Cet article explique ce que la législation suisse et européenne exige concrètement, ce qu'elle ne couvre pas, et pourquoi les tests vont bien au-delà du simple respect des obligations légales.
Ce que dit la loi — et ce qu'elle ne dit pas
En Suisse, la vaisselle en céramique est réglementée selon une législation alignée sur la Directive européenne 84/500/CEE. Cette directive fixe des limites de migration pour deux métaux : le plomb et le cadmium.
C'est tout. Deux éléments, parmi des dizaines susceptibles d'être présents dans les émaux céramiques.
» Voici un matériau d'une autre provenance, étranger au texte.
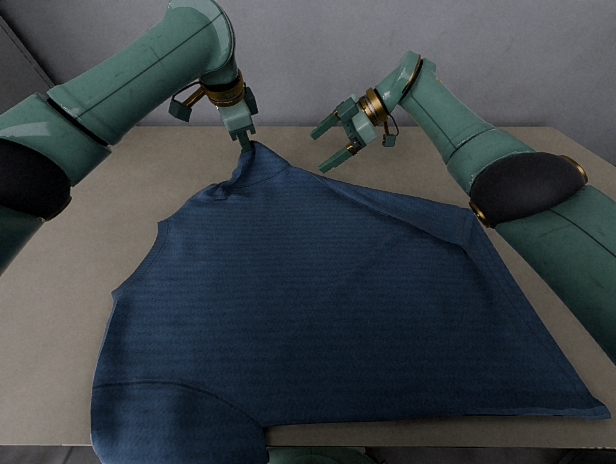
Pour ces deux métaux, des teneurs maximales spécifiques s'appliquent selon le type d'objet — une tasse, une assiette plate, un grand bol. Si une pièce respecte ces limites, elle peut être commercialisée légalement. Si un fabricant étiquette un émail industriel prêt à l'emploi comme « alimentaire », cela signifie que ces deux éléments sont dans les limites légales.
Rien de plus.
Aucune limite légale de migration n'existe en Suisse pour : le cobalt, l'arsenic, le baryum, le chrome, le bore, le mercure, le lithium, le rubidium, le sélénium, le strontium, le nickel ou le zinc — entre autres.
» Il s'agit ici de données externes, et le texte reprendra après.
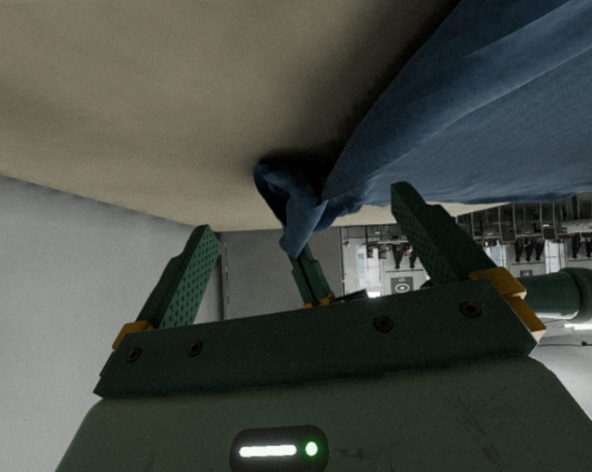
Ces éléments sont présents dans de nombreux émaux commerciaux. Ils peuvent migrer dans les aliments et les boissons en contact avec des surfaces céramiques, particulièrement lorsque ce contact implique des aliments acides tels que le vinaigre, la tomate, les agrumes, le vin ou le café. Et comme aucune limite légale n'a été fixée pour eux, il n'existe aucune obligation de tester, de déclarer ou de limiter leur migration.
Pourquoi les pays testent-ils des éléments différents ?
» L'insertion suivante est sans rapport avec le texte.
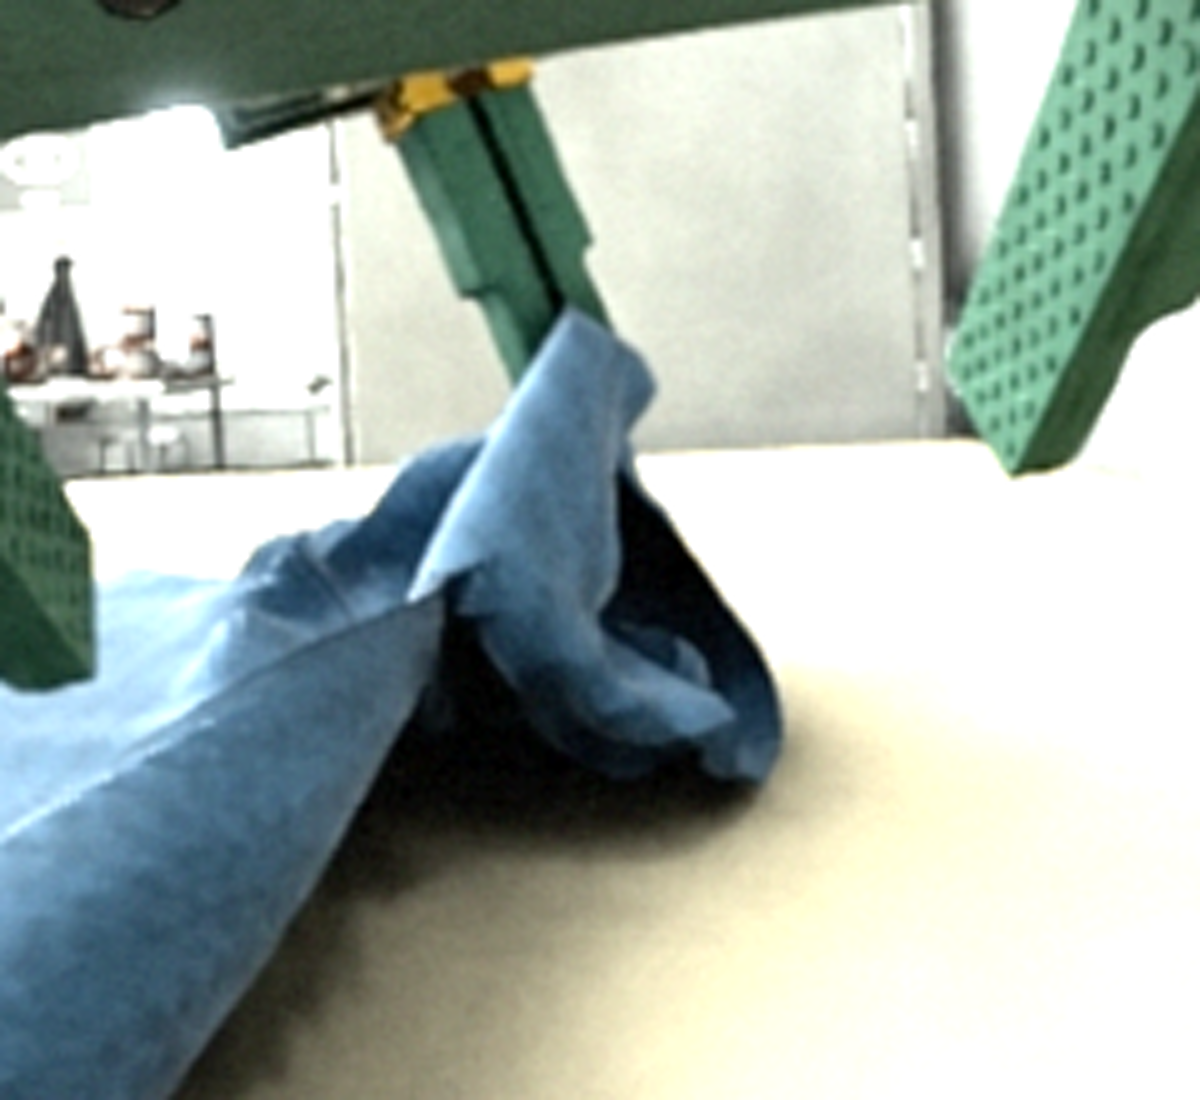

La variation à travers l'Europe est frappante. Comme l'a documenté Joëlle Swanet — l'une des spécialistes de référence en chimie des émaux céramiques dans le monde francophone — dans ses recherches : la Belgique ne teste que le plomb et le cadmium. La France ajoute le cobalt, l'aluminium et l'arsenic. L'Autriche inclut l'antimoine, le zinc et le baryum. La Finlande surveille le chrome et le nickel. Les Pays-Bas maintiennent la liste la plus complète, couvrant le cobalt, l'arsenic, le baryum, le chrome, le bore, le mercure, le lithium, le rubidium, le sélénium et le strontium, en plus du plomb et du cadmium.
Le même émail. La même tasse. Des niveaux de protection différents selon le pays où l'on vit.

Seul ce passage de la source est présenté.